それであってもなお、糸巻が動かなかったのには理由があった。それが目の前の年齢不肖な少年からかすかに感じる、得体のしれない何かだった。全盛期に比べれば錆びついているとはいえかつて培ったプロとしての本能が、この男は危険な相手だと警鐘を鳴らす。自分だけなら笑い飛ばして喧嘩を売るのもいいが、この部下は?そしてデュエルポリスですらない、巻き込まれただけの妹分は?背中に庇う少女の手を握る腕に、ぐっと力がこもる。

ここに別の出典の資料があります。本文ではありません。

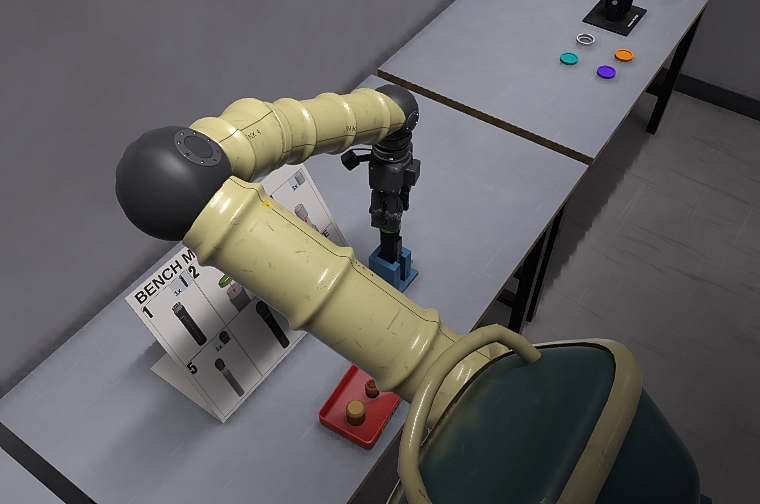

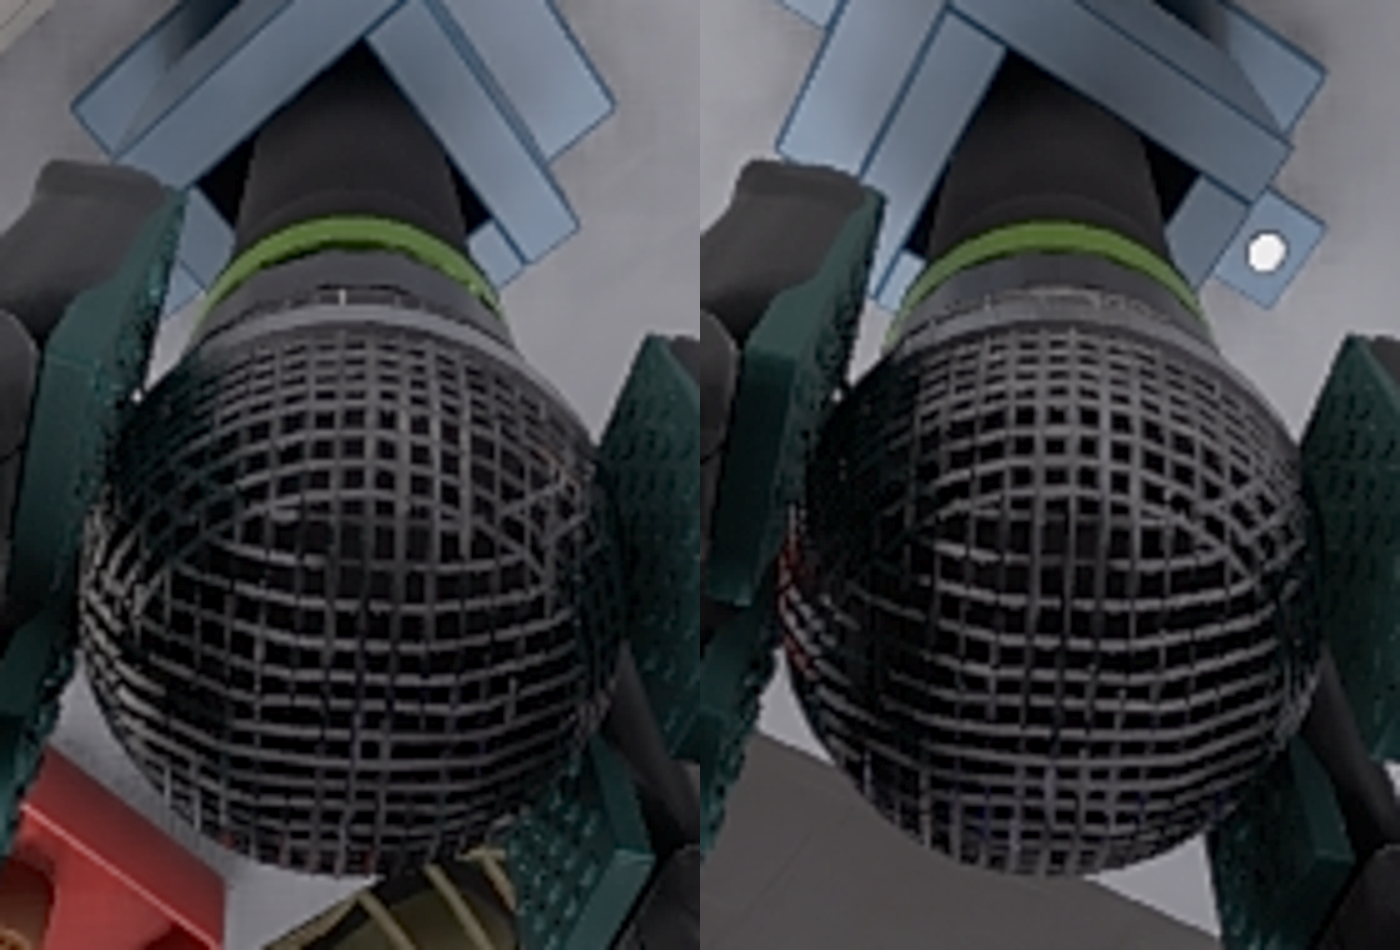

「んー、じゃあこうしましょ。申し訳ないけど、今はちょっと本気で立て込んでるからね。誰でもいいけど、僕とデュエルして決めようじゃない。さっきはなかなか面白い話を聞かせてもらったけど、アンティルールの拡大解釈ってやつ。僕が勝ったら、悪いけど今日のところは退いてもらうよ。そっちが勝てば……まあ、僕も含めて好きにすればいいよ」
「条件に差があるな、随分と余裕じゃないか」
「そりゃ僕だって、自分が無茶言ってる自覚はあるもん。勝負仕掛けてるのもこっちなんだから、条件ぐらいは譲歩しとかないと申し訳ないでしょ」
あっさりと告げるその表情からは、相手を馬鹿にするどころか本当に申し訳なさそうに思っている様子が読み取れる。だが逆に言えば、これはこの少年にとっても最大限の譲歩ライン。これ以上の好条件を引き出そうとしても、もはや首を縦に振ることはないだろう。そのあたりの駆け引きは慣れたものな糸巻が視線を向けると、わずかに振り返った鳥居も同じことを考えていたらしくそれを受けて小さく頷く。